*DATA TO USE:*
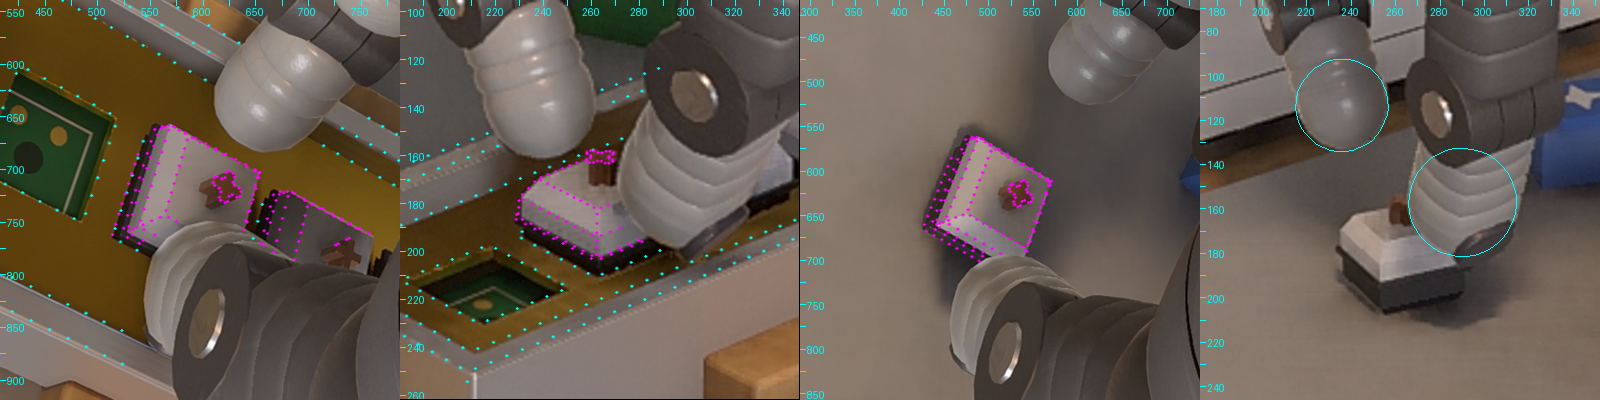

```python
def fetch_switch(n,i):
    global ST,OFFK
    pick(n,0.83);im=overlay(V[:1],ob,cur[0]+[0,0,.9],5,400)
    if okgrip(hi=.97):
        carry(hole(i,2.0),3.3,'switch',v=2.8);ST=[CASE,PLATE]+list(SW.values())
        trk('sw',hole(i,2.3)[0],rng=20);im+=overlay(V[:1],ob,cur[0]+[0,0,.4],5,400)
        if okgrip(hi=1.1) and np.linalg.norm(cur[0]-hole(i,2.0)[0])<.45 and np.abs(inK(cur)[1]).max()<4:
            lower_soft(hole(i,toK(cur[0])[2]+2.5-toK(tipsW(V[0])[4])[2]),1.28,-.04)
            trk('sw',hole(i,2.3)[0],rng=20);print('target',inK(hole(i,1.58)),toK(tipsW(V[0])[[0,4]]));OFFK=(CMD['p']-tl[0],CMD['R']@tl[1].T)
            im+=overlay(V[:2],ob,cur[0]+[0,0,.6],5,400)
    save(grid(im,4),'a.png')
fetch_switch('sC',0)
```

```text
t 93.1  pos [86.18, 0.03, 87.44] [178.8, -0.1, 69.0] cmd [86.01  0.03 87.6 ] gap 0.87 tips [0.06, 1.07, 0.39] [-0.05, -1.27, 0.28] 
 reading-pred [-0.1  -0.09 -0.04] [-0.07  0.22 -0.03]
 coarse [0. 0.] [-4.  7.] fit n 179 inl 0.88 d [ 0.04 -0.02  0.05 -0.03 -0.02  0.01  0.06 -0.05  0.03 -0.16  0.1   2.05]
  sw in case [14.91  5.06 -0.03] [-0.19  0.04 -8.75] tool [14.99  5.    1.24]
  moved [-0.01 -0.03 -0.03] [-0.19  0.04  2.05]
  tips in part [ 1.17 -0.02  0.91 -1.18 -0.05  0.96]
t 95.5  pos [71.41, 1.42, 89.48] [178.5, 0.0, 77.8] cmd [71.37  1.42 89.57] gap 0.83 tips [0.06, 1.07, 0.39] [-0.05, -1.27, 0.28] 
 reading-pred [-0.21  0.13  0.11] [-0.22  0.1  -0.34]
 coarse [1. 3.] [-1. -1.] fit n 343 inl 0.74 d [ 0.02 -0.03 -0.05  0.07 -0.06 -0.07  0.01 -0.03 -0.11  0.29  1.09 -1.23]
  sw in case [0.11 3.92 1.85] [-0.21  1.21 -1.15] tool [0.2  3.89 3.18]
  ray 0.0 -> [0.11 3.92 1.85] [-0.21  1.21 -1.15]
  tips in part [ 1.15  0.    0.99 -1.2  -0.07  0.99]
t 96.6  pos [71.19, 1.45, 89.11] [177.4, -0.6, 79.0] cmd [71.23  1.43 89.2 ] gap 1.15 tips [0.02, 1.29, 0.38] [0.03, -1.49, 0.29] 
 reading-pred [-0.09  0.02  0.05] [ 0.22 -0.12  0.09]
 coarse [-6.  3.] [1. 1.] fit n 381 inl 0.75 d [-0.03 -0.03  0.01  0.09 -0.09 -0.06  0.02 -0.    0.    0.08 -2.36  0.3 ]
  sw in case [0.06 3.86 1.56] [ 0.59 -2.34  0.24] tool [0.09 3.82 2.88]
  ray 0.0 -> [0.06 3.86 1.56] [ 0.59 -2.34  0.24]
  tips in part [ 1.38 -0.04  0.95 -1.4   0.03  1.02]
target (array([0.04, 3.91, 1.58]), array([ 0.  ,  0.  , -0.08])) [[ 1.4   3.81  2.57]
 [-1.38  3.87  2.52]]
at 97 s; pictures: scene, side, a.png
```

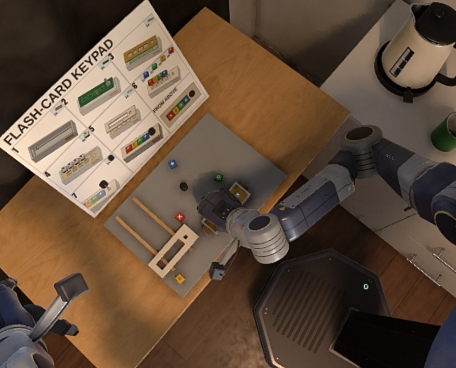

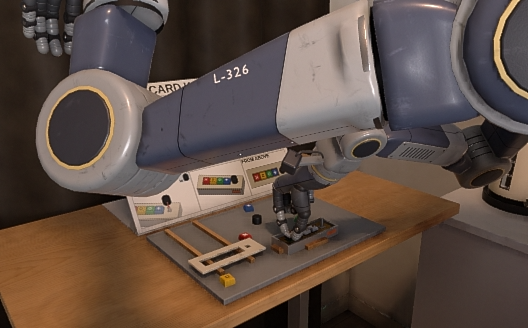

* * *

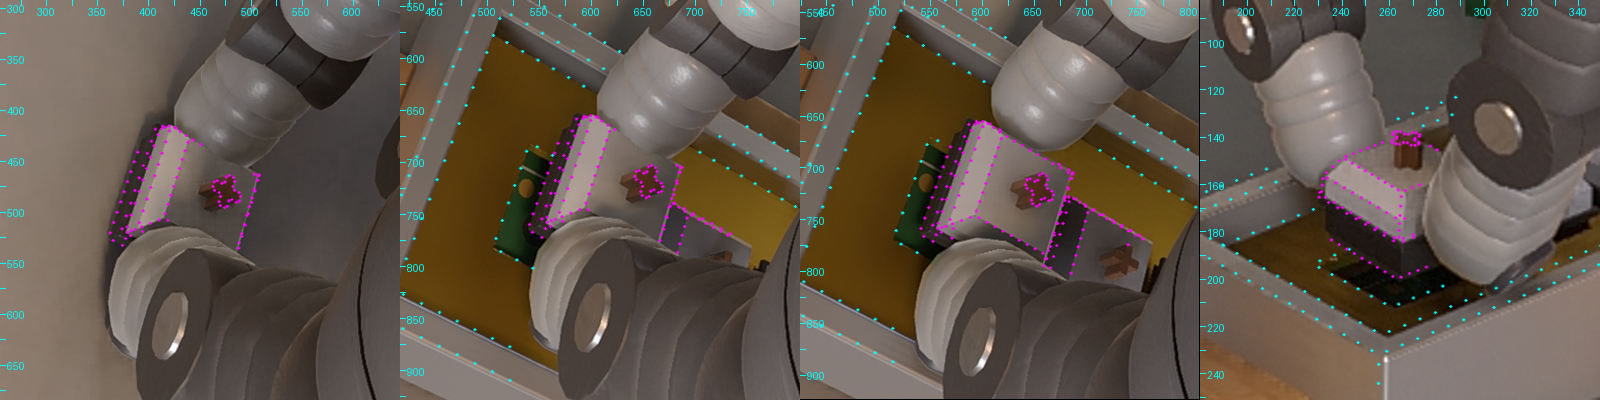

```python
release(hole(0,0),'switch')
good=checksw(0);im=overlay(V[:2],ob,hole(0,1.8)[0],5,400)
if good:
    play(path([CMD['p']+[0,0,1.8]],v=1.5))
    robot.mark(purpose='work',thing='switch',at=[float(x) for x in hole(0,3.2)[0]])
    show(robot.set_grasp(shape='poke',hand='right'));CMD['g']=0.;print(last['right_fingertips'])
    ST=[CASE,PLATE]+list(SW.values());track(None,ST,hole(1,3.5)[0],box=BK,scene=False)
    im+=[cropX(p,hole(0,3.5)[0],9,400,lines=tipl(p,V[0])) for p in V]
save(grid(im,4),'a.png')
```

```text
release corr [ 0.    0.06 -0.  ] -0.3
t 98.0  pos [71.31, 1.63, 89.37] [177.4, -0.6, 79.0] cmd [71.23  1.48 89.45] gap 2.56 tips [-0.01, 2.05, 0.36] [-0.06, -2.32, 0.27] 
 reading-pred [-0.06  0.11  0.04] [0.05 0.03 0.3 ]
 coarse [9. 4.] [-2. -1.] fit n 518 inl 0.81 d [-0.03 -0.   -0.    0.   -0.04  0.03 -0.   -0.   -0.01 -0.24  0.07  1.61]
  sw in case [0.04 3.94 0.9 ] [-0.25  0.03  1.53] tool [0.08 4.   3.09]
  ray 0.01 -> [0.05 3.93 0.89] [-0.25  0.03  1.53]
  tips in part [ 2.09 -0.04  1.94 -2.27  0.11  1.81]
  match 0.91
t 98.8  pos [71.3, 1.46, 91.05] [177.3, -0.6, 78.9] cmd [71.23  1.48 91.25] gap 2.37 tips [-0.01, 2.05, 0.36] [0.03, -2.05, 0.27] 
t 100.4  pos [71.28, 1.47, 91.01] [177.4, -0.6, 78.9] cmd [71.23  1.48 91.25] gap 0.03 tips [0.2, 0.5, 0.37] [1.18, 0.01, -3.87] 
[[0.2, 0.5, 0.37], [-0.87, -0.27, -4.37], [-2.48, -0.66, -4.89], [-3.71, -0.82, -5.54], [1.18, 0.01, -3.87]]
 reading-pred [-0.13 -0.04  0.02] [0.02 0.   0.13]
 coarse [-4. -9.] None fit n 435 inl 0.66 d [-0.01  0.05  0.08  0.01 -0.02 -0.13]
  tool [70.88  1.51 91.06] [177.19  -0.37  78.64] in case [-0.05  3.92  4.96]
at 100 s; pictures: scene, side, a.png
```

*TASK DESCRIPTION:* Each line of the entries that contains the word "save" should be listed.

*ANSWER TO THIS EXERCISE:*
    save(grid(im,4),'a.png')
save(grid(im,4),'a.png')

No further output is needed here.